The Parole Board, an agency of the State of Delaware, is entitled to sovereign immunity under the Eleventh Amendment. See Harper v. Jeffries, 808 F.2d 281, 284 n.4 (3d Cir. 1986) (any action by appellant against Parole Board is barred by Eleventh Amendment); see also State v. Jackson, 2013 WL 1561511, at *1 (Del. Super. Ct. Feb. 28, 2013) (referring to Delaware Board of Parole as State agency). In addition, “a suit against a state official in his or her official capacity is not a suit against the official but rather is a suit against the official's office. As such, it is no different from a suit against the State itself.” Will v. Michigan Dep't of State Police, 491 U.S. 58, 71 (1989) (internal citations omitted); Aliv Howard, 353 Fed.Appx. 667, 672 (3d Cir. 2009).
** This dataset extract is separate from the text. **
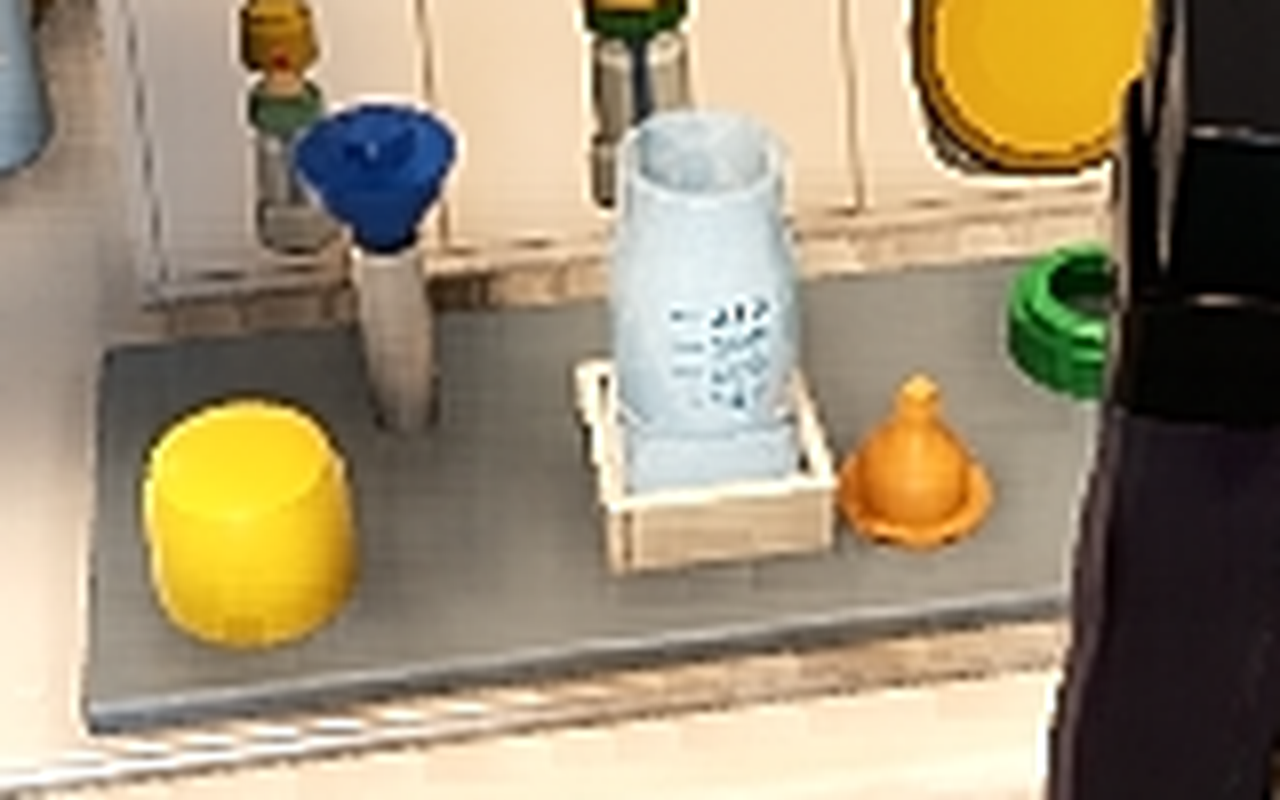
Accordingly, § 1983 claims for monetary damages against a state, state agency, or a state official in his official capacity are barred by the Eleventh Amendment. See id.
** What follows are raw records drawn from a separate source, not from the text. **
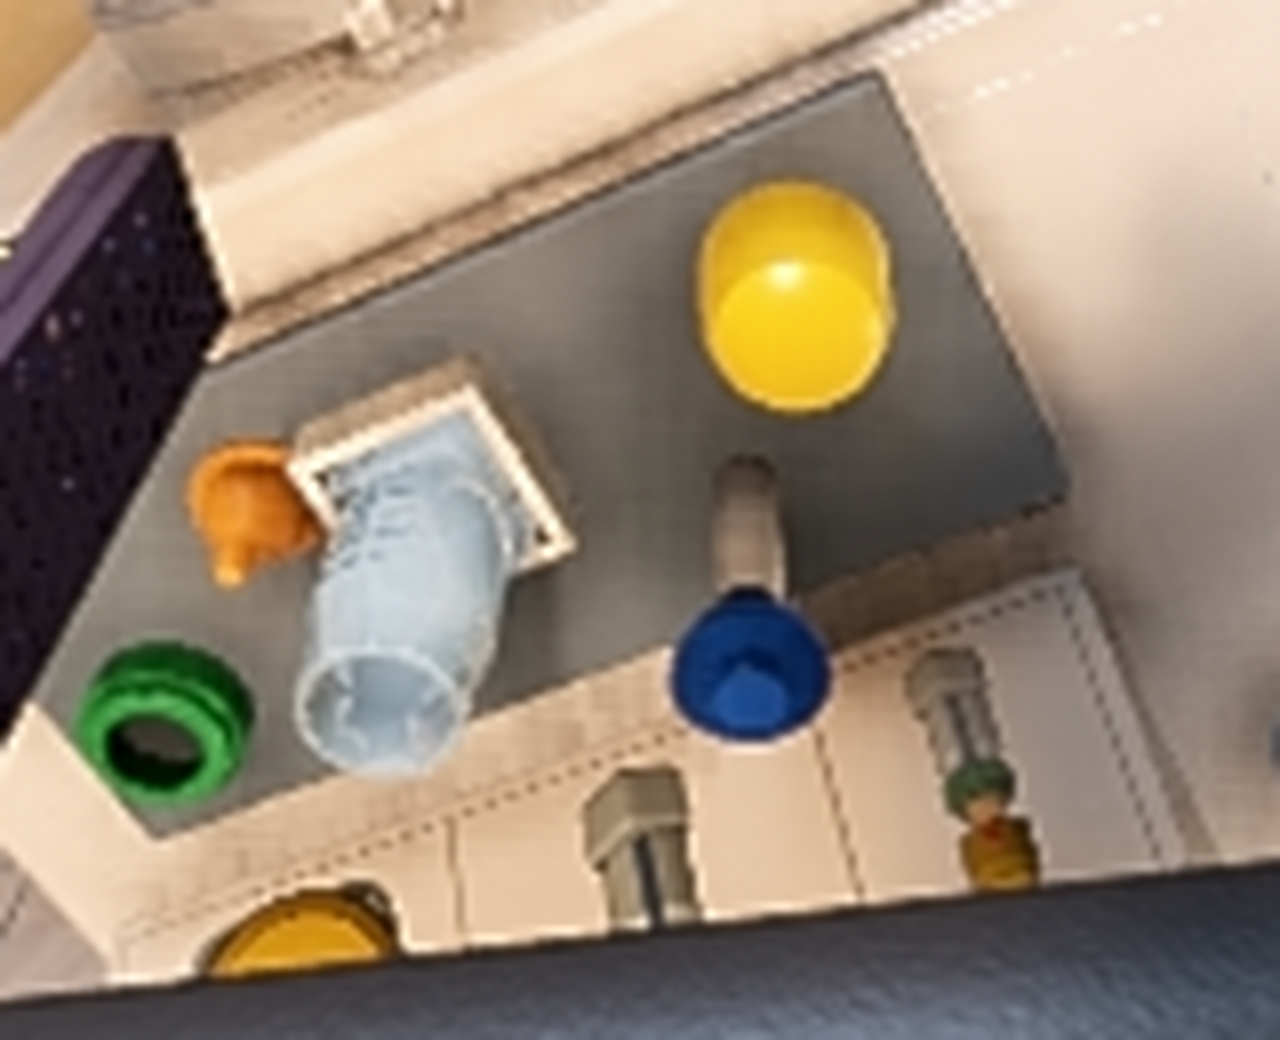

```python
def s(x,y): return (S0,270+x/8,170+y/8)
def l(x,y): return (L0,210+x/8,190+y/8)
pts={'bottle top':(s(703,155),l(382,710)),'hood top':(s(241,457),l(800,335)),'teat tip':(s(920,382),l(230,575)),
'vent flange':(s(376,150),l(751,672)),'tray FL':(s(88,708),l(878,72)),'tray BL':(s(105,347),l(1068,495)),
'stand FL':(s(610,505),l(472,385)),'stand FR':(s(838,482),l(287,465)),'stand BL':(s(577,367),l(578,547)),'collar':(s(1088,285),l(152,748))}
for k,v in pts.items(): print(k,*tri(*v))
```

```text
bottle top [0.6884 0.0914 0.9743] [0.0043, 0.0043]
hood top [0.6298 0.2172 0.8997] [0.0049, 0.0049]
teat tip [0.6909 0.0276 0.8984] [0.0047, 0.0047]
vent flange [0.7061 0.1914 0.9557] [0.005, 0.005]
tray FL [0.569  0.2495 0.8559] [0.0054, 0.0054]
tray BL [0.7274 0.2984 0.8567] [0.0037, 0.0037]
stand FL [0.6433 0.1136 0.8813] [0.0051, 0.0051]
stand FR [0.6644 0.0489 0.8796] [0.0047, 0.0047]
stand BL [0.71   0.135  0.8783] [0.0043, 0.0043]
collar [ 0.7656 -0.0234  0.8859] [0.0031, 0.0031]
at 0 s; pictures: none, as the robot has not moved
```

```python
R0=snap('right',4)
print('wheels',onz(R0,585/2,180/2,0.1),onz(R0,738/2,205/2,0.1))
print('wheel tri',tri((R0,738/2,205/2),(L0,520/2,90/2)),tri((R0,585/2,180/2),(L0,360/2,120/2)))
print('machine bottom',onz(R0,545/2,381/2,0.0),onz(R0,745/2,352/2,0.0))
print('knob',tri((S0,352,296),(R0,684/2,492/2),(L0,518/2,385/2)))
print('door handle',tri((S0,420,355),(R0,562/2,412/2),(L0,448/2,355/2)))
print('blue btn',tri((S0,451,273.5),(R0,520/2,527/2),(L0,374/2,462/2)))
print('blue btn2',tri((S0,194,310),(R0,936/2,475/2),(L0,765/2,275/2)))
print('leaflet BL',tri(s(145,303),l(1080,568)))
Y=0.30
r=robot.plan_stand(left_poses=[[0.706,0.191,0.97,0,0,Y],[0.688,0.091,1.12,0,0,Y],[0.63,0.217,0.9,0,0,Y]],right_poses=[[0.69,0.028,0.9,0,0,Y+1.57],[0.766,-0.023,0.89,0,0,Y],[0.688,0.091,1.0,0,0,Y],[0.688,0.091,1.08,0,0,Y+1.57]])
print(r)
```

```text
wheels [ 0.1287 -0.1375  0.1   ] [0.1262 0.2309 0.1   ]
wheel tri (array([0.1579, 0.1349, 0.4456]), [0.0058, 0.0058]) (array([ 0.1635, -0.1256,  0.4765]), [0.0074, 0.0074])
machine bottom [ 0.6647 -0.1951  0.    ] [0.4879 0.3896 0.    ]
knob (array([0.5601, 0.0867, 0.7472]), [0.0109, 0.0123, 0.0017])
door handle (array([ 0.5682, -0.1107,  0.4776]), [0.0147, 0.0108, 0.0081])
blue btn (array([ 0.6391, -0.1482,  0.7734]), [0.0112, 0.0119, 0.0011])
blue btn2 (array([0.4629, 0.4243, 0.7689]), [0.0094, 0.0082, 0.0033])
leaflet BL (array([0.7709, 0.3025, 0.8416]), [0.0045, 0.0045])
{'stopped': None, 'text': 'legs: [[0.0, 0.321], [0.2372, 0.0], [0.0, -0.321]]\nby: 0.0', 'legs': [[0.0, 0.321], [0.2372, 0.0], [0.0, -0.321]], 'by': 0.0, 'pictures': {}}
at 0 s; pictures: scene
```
Finally, the 42 U.S.C. § 1983 claims against the Board of Parole, fail as it is not a person within the meaning of 42 U.S.C. § 1983. See Madden v. New Jersey State Parole Bd., 438 F.2d 1189, 1190 (3d Cir. 1971) (New Jersey State Parole Board is not person under § 1983); see also White v. Delaware Board of Parole, 2013 WL 3991963, at *4 (D. Del. July 31, 2013) (Delaware Board of Parole is not person under § 1983); Davis v. Pennsylvania Bd. of Prob, and Parole, 2006 WL 3308440, at *4 (W.D. Pa. Oct. 13, 2006) (discussing issue that Parole Board is not “person” within meaning of § 1983).
Therefore, this Court will dismiss the § 1983 claims against the Board of Parole and the individual defendants in their official capacities based their immunity from suit pursuant to 28 U.S.C. § 1915A(b)(2).
IV. CONCLUSION
For the above reasons, the Court will: (1) deny Plaintiffs motion for default judgment (D.I. 5); (2) grant in part and deny in part Defendants' motion to dismiss (D.I. 10); (3) deny as moot Defendants' motion to stay (D.I. 12); and (4) give Plaintiff additional time to effect service as required by 10 Del. C. § 3103(c).
An appropriate Order will be entered.